わたしたちの話を黙って聞いていたレイフォンさんは、大儀そうにゆっくりと腰を上げた。
「私が姫をお送りしてきますよ。
エリオット、貴方ではあの場所の座標は解らないでしょう?」
「レイ先輩はお疲れでしょう?
確かに僕が訪れたことのない場所ですから < 転移 > はできませんが、馬車で送っていきますから大丈夫です」
「しかし、それでは…」
エリオットはレイフォンさんの言葉を待たずに、強い口調で言った。
「今後のことを考えると、レイ先輩が用意した『隠れ家』へ行って、場所を覚えたほうがいいと思うんです。
一度行けば、僕も座標を覚えて < 転移 > することができます。
行きに時間がかかっても、帰りに術を使って戻ってくれば、それほど時間はかかりませんし」
「それは、確かにそうですが…」
「今夜も塔に泊まるという話は、相談して既に決めてあるんです。
ユートをめぐって争いを起こす治療士候補の人達は戻ってきていませんから、しばらくの間僕がいなくても問題ないと思います。
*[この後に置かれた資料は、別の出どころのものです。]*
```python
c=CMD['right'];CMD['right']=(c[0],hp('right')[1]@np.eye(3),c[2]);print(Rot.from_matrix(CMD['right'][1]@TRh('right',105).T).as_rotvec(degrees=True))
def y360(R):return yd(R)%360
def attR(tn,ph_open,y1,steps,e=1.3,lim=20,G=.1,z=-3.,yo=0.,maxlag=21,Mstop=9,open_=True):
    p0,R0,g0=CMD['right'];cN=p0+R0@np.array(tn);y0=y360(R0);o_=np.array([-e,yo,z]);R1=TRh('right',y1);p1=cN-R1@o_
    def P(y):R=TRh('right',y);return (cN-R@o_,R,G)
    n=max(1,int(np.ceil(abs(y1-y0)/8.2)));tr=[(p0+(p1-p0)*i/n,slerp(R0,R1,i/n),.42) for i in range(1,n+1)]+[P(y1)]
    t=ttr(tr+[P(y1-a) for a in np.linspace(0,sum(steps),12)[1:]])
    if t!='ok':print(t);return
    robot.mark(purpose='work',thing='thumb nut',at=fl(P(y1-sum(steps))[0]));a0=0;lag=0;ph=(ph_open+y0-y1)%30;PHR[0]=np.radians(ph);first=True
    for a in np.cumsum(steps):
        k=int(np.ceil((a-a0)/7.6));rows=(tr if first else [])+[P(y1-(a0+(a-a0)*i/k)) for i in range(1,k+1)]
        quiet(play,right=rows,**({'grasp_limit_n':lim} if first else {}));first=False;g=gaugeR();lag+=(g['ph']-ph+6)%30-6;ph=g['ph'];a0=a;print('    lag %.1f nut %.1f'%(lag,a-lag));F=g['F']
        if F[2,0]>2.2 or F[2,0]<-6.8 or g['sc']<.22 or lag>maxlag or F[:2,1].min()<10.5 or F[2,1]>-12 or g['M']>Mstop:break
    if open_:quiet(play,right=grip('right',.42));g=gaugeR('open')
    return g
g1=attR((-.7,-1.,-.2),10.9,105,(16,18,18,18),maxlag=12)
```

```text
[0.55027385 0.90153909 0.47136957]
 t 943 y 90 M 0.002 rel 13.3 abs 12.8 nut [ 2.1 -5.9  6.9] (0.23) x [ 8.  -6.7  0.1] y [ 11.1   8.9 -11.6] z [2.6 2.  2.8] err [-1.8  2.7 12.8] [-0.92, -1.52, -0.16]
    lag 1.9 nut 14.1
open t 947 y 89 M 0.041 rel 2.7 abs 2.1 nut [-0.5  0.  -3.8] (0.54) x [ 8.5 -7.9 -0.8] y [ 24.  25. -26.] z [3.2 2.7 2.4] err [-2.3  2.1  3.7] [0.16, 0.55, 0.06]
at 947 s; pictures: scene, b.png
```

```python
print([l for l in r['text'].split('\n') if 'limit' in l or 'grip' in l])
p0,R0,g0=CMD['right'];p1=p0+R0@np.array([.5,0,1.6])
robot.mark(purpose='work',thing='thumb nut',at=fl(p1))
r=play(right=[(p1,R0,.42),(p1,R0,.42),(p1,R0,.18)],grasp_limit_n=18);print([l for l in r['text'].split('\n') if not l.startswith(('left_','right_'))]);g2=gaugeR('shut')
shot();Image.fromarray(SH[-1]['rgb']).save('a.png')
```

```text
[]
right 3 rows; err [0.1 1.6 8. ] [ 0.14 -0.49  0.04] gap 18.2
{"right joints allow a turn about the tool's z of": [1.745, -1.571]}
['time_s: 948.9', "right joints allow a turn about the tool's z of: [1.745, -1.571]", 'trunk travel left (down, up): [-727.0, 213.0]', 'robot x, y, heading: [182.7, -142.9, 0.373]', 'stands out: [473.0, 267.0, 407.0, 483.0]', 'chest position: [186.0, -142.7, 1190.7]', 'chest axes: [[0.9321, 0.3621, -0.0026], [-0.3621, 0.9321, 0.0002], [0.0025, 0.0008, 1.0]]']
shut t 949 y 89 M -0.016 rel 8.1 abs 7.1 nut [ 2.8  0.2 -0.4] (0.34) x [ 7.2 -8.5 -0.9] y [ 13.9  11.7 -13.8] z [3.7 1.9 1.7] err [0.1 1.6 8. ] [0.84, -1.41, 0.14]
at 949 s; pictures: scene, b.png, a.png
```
ユーナのことは僕に任せて、レイ先輩は少しでも休んでいて下さい。
お師さまの代わりができるのは、先輩だけなんですから」
エリオットがそう言うと、レイフォンさんはちいさなため息をついて頷いた。
「ここのところ睡眠不足の日が続いていますし、今日のところは貴方に甘えることにしましょう。